The bad injector probably leaked enough that it hydro-locked a cylinder, maybe even before you bought it. When an engine is cranked/started with a hydro-locked cylinder, it often bends the rod on the locked cylinder and the bend is usually a twist in the rod. By twist, that's to say that the center line of the piston pin is no longer parallel with the crankshaft throw. Even a slight twist will make the piston bind as it travels up and down the cylinder bore. This binding condition can heat the skirt of the piston to the point that it begins to melt. At the same time, the cylinder is getting scored and the big end of the rod is building heat on the faces of the rod. The engine continues to run (poorly) until enough heat is generated between the piston and cylinder or between the rod and crank, that the engine noses over and quits, or it binds so badly with damaged piston or bearing material that it can't be turned by the starter or with a flywheel tool. Sorry, but this engine (and possibly the block and/or crank) is probably toast without expensive machine shop work.

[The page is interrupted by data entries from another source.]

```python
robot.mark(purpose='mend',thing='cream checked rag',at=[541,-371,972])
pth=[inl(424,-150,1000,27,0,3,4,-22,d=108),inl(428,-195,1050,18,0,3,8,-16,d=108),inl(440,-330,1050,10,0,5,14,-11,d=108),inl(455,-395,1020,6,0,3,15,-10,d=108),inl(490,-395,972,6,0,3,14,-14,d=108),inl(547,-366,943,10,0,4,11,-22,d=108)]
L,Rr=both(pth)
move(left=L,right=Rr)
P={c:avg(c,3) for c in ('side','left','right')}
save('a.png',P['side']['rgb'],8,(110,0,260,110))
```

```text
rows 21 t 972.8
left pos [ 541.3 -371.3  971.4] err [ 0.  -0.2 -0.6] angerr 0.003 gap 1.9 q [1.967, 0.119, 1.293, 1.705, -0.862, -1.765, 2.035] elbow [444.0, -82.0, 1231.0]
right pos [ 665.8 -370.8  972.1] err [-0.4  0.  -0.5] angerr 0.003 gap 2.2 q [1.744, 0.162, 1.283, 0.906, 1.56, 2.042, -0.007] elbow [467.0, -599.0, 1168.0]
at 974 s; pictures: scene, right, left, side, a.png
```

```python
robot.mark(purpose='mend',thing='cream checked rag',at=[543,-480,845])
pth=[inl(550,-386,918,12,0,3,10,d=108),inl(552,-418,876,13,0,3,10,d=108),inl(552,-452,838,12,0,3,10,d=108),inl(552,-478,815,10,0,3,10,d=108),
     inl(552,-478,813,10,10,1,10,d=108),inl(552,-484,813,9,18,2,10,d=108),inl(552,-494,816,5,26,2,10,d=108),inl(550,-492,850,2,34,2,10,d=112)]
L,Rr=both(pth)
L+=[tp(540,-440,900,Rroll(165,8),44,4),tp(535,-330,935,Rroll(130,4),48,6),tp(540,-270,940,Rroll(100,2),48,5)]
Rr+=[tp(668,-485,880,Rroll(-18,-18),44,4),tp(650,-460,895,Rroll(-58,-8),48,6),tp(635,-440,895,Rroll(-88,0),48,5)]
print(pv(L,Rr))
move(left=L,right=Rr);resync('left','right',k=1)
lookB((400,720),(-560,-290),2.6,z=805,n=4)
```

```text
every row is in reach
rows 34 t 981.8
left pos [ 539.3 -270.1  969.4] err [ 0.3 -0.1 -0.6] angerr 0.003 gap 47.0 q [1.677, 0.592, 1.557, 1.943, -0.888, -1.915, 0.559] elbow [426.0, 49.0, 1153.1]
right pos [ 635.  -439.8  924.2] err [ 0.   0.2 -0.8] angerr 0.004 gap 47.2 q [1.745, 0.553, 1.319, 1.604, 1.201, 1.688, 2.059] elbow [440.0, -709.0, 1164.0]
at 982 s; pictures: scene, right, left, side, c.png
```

Ok, I am back. So everyone knows it was a bent connecting rod. I am looking to just replace the motor. I am basiclly thinking of keeping it a stock set up. What I am looking to put in is http://www.google.com/url?q=http%3A%...gDJFmflnUuhukw
I know it has been a couple of years, but it is time to pull this project out of storage and get her running again.
Steve, there was a thread on here awhile back where a guy was trying to use the water method to decarbon his engine and just a tiny bit sucked into a vac line caused a perfectly good engine to bend a rod and turn to junk because of hydro-lock. With you running the motor with a bad tb I bet it was enough to cause damage, hence your problem. It's time to get a crate motor, beef it up, and drop the crossfire. I have a 84 and it can go, but there are so many faster efi options that if I had the money I would dump the crossfire and go another route.
Ok, I am back. So everyone knows it was a bent connecting rod. I am looking to just replace the motor. I am basiclly thinking of keeping it a stock set up. What I am looking to put in is http://www.google.com/url?q=http%3A%...gDJFmflnUuhukw
I know it has been a couple of years, but it is time to pull this project out of storage and get her running again.